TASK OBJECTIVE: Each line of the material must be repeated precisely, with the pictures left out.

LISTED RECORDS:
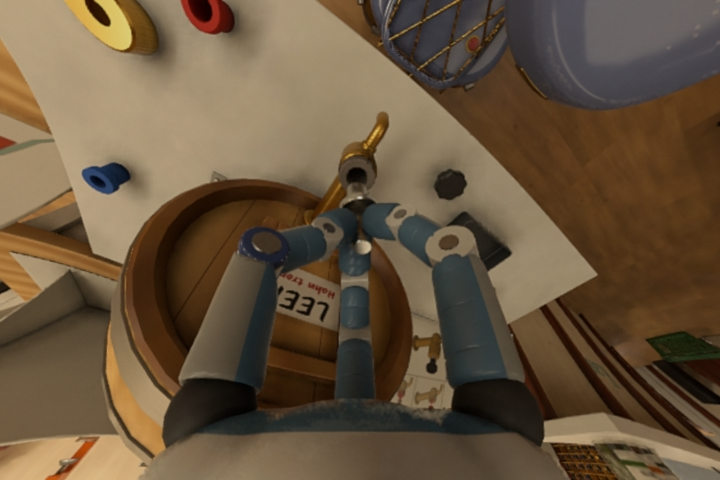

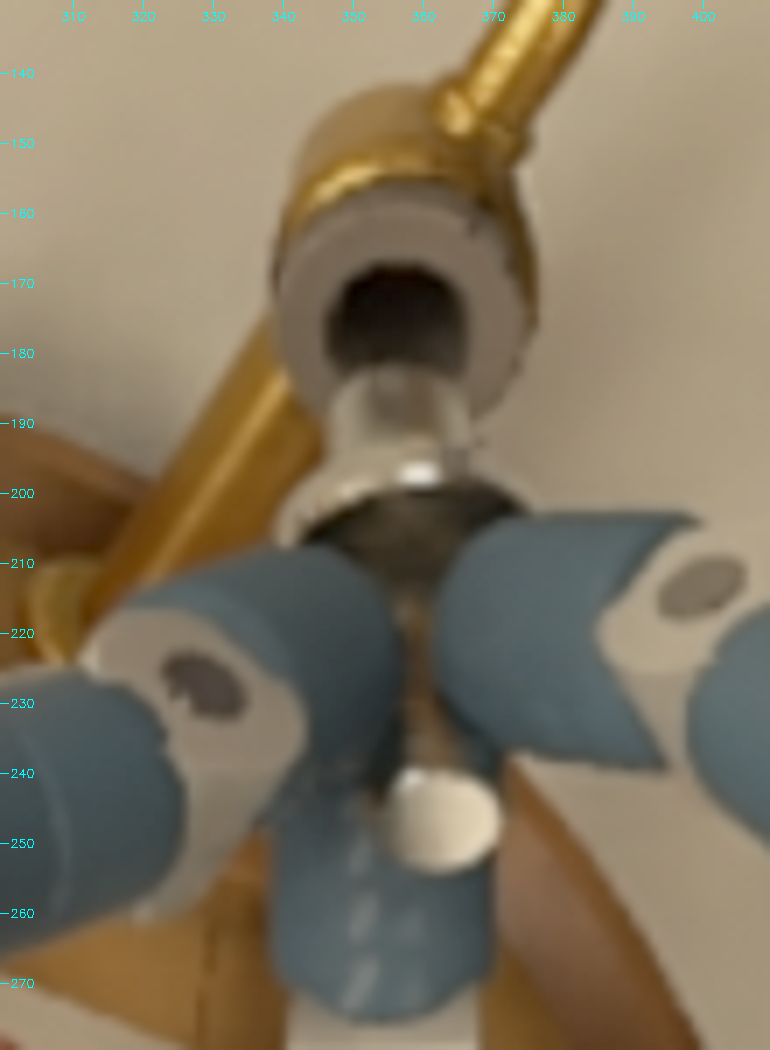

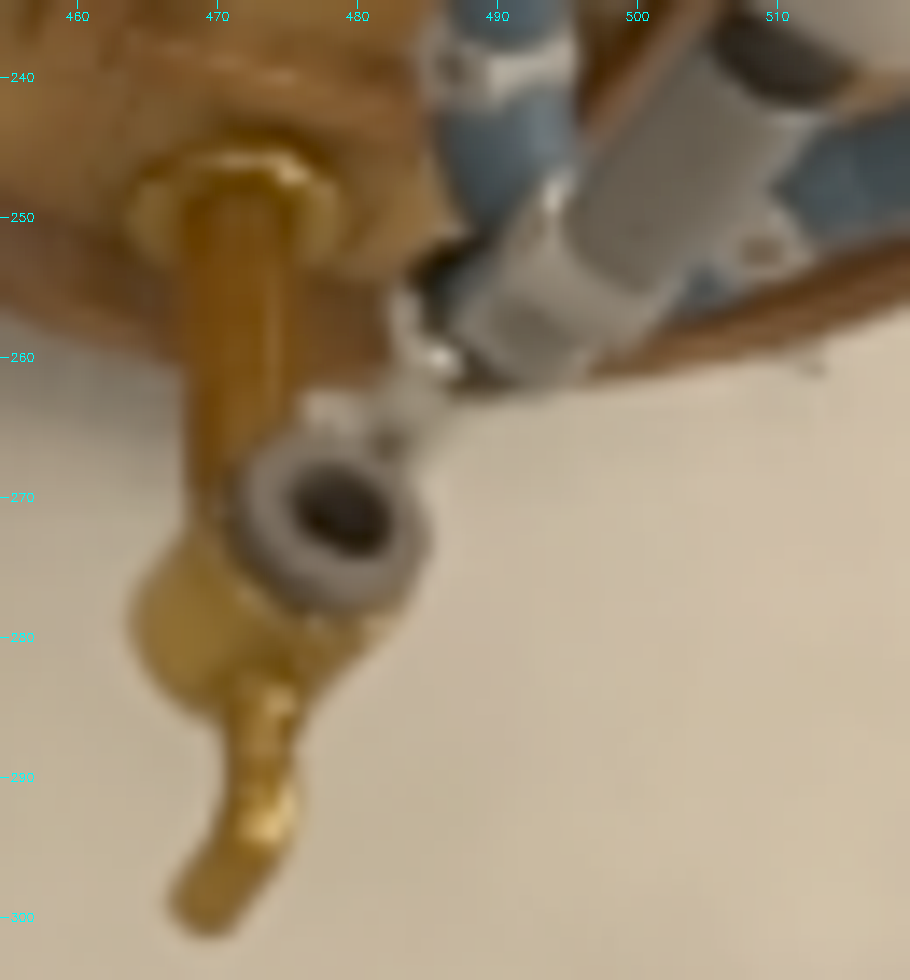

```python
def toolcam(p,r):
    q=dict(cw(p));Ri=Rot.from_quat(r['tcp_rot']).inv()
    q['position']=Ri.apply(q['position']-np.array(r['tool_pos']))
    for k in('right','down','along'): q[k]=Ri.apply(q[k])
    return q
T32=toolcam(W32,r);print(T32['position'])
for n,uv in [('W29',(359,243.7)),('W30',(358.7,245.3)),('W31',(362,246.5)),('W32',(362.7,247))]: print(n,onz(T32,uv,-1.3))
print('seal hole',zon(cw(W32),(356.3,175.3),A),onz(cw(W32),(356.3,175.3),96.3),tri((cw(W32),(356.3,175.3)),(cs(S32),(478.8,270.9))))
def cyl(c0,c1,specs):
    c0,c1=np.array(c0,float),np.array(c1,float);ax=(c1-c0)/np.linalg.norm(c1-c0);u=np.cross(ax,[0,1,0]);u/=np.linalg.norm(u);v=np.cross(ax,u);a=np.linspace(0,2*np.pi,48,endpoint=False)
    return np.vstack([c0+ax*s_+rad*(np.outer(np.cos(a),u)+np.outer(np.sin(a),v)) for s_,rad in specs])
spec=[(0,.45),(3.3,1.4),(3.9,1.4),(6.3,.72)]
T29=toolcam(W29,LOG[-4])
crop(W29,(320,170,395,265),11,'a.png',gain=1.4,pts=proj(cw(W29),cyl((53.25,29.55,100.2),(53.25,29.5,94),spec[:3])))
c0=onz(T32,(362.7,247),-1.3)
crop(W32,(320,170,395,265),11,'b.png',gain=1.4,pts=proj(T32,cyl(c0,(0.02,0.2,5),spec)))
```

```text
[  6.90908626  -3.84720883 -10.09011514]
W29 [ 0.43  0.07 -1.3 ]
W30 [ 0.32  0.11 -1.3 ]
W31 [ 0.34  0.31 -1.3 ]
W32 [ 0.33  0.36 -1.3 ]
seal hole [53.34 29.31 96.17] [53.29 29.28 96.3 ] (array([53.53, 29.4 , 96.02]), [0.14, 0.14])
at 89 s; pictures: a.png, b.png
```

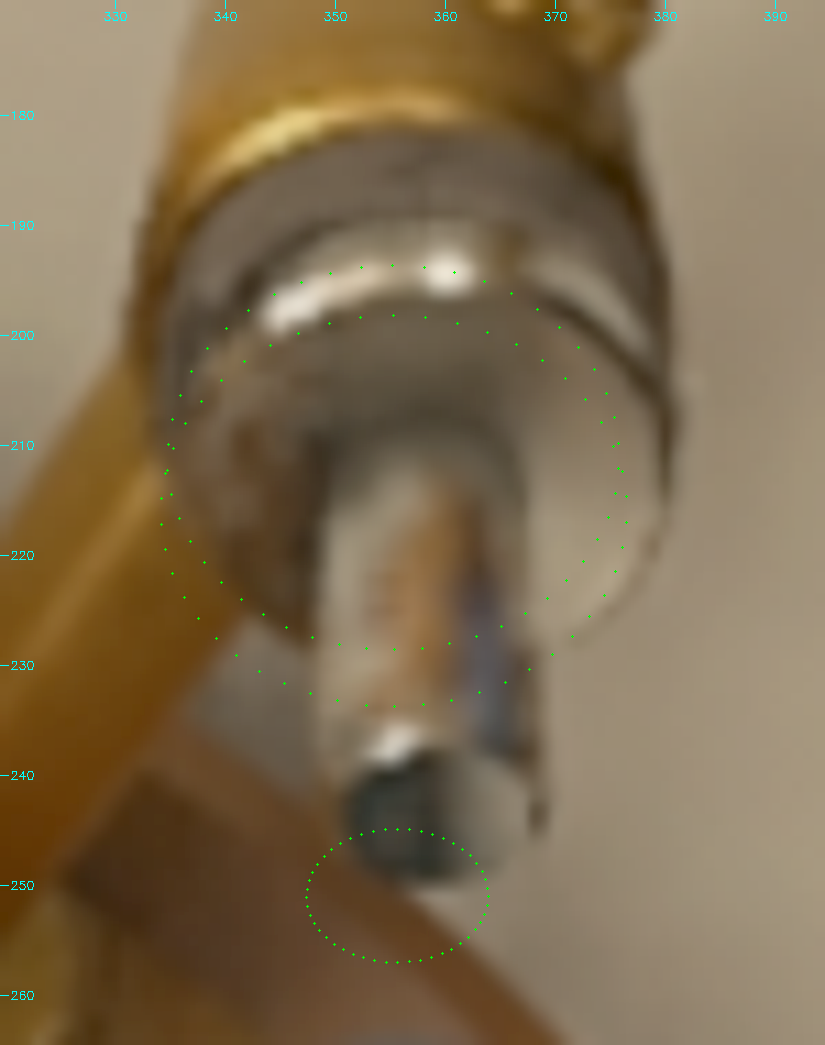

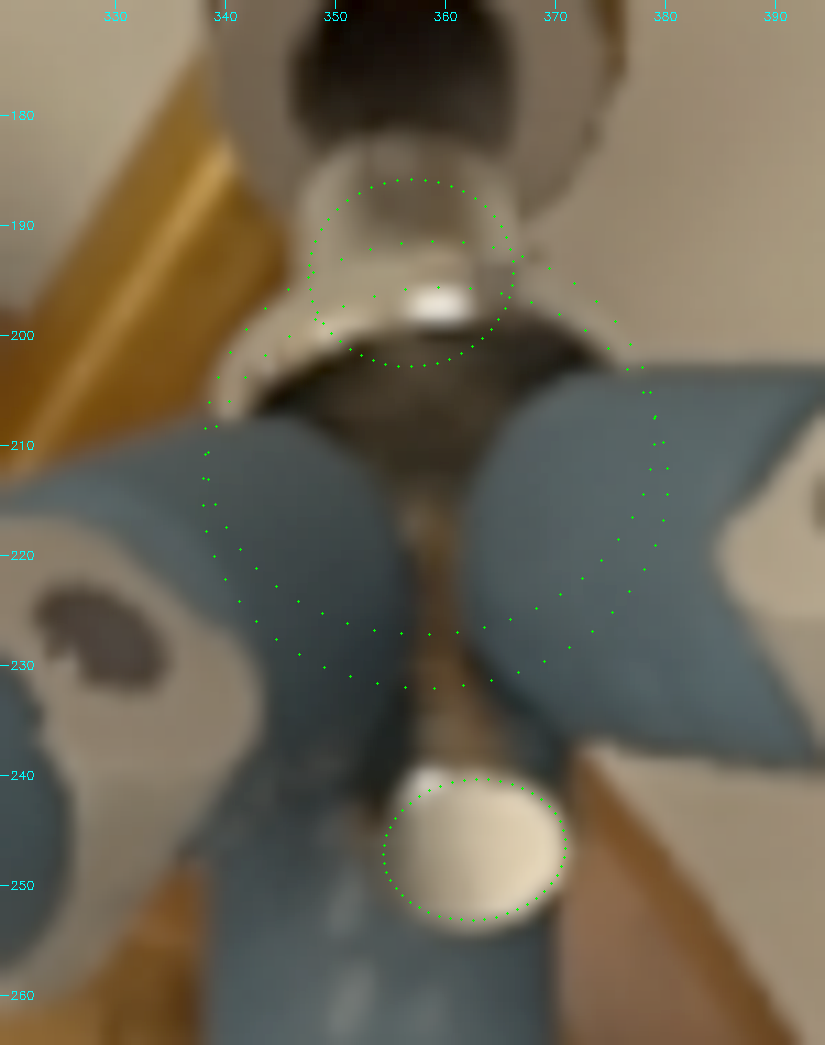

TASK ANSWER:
```python
def toolcam(p,r):
    q=dict(cw(p));Ri=Rot.from_quat(r['tcp_rot']).inv()
    q['position']=Ri.apply(q['position']-np.array(r['tool_pos']))
    for k in('right','down','along'): q[k]=Ri.apply(q[k])
    return q
T32=toolcam(W32,r);print(T32['position'])
for n,uv in [('W29',(359,243.7)),('W30',(358.7,245.3)),('W31',(362,246.5)),('W32',(362.7,247))]: print(n,onz(T32,uv,-1.3))
print('seal hole',zon(cw(W32),(356.3,175.3),A),onz(cw(W32),(356.3,175.3),96.3),tri((cw(W32),(356.3,175.3)),(cs(S32),(478.8,270.9))))
def cyl(c0,c1,specs):
    c0,c1=np.array(c0,float),np.array(c1,float);ax=(c1-c0)/np.linalg.norm(c1-c0);u=np.cross(ax,[0,1,0]);u/=np.linalg.norm(u);v=np.cross(ax,u);a=np.linspace(0,2*np.pi,48,endpoint=False)
    return np.vstack([c0+ax*s_+rad*(np.outer(np.cos(a),u)+np.outer(np.sin(a),v)) for s_,rad in specs])
spec=[(0,.45),(3.3,1.4),(3.9,1.4),(6.3,.72)]
T29=toolcam(W29,LOG[-4])
crop(W29,(320,170,395,265),11,'a.png',gain=1.4,pts=proj(cw(W29),cyl((53.25,29.55,100.2),(53.25,29.5,94),spec[:3])))
c0=onz(T32,(362.7,247),-1.3)
crop(W32,(320,170,395,265),11,'b.png',gain=1.4,pts=proj(T32,cyl(c0,(0.02,0.2,5),spec)))
```

```text
[  6.90908626  -3.84720883 -10.09011514]
W29 [ 0.43  0.07 -1.3 ]
W30 [ 0.32  0.11 -1.3 ]
W31 [ 0.34  0.31 -1.3 ]
W32 [ 0.33  0.36 -1.3 ]
seal hole [53.34 29.31 96.17] [53.29 29.28 96.3 ] (array([53.53, 29.4 , 96.02]), [0.14, 0.14])
at 89 s; pictures: a.png, b.png
```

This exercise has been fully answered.